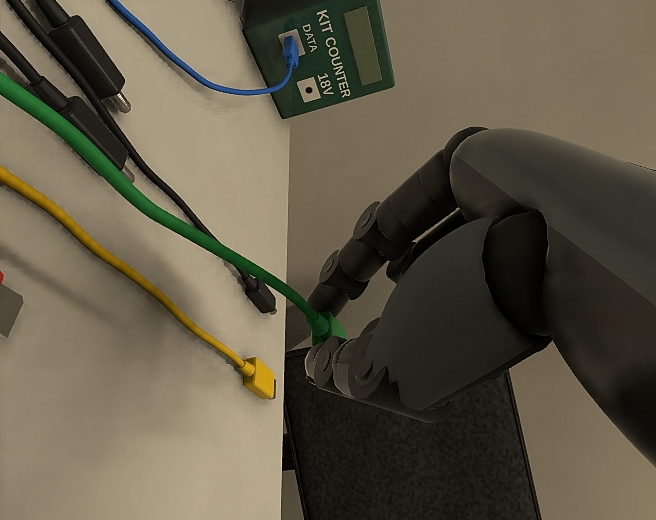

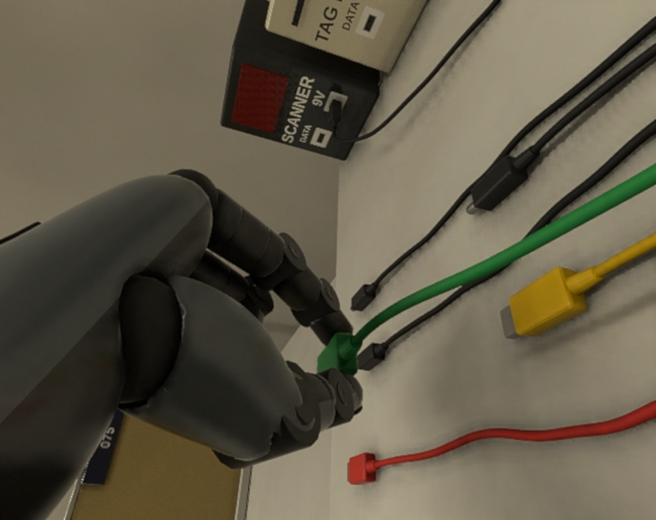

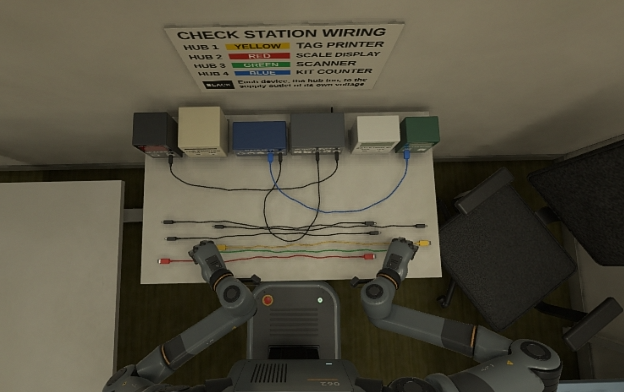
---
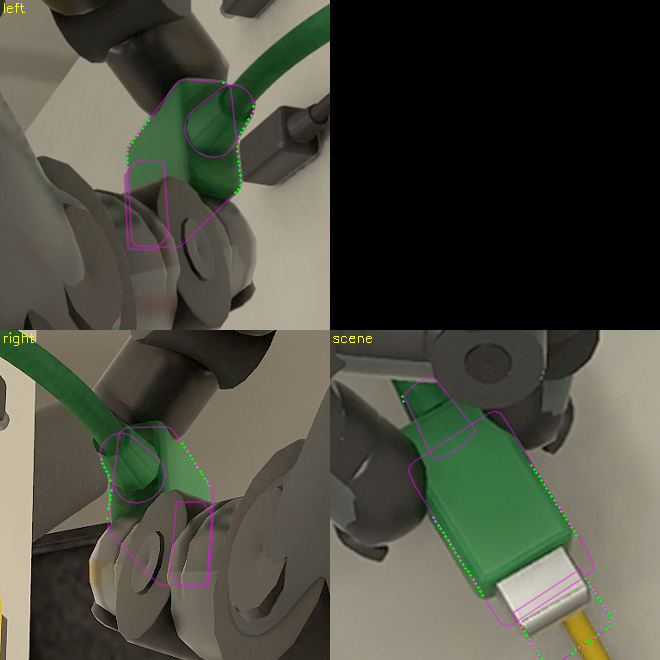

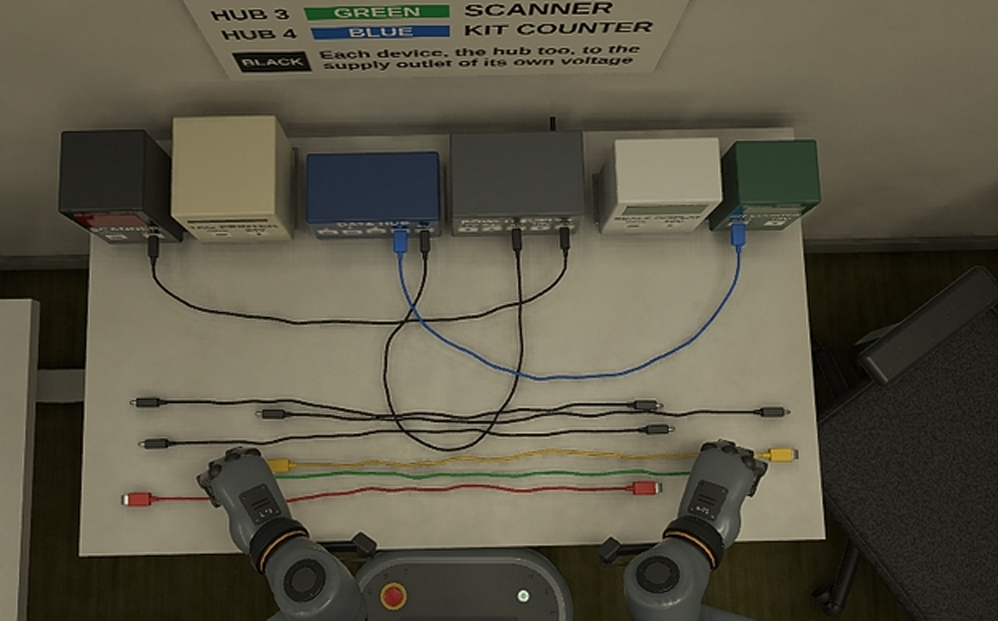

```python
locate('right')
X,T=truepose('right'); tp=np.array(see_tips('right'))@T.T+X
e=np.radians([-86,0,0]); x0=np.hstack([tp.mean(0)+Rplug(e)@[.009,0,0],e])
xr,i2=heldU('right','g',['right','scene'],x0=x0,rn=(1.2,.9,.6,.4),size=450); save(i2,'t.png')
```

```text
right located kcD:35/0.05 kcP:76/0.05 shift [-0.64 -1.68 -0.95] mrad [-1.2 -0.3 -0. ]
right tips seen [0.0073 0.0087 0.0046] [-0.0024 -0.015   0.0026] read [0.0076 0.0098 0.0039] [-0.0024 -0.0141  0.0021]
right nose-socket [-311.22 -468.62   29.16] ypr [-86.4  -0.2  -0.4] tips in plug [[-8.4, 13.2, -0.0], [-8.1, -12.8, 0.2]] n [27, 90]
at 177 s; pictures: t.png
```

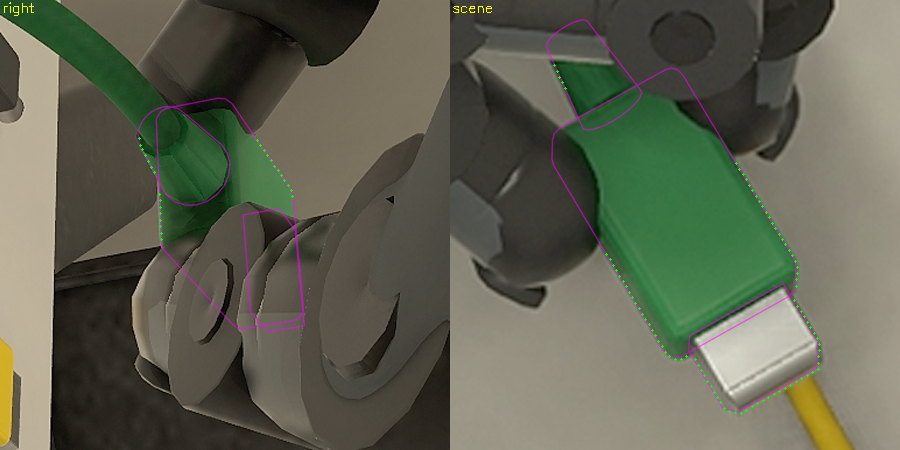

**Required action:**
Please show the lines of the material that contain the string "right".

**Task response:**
locate('right')
X,T=truepose('right'); tp=np.array(see_tips('right'))@T.T+X
xr,i2=heldU('right','g',['right','scene'],x0=x0,rn=(1.2,.9,.6,.4),size=450); save(i2,'t.png')
right located kcD:35/0.05 kcP:76/0.05 shift [-0.64 -1.68 -0.95] mrad [-1.2 -0.3 -0. ]
right tips seen [0.0073 0.0087 0.0046] [-0.0024 -0.015   0.0026] read [0.0076 0.0098 0.0039] [-0.0024 -0.0141  0.0021]
right nose-socket [-311.22 -468.62   29.16] ypr [-86.4  -0.2  -0.4] tips in plug [[-8.4, 13.2, -0.0], [-8.1, -12.8, 0.2]] n [27, 90]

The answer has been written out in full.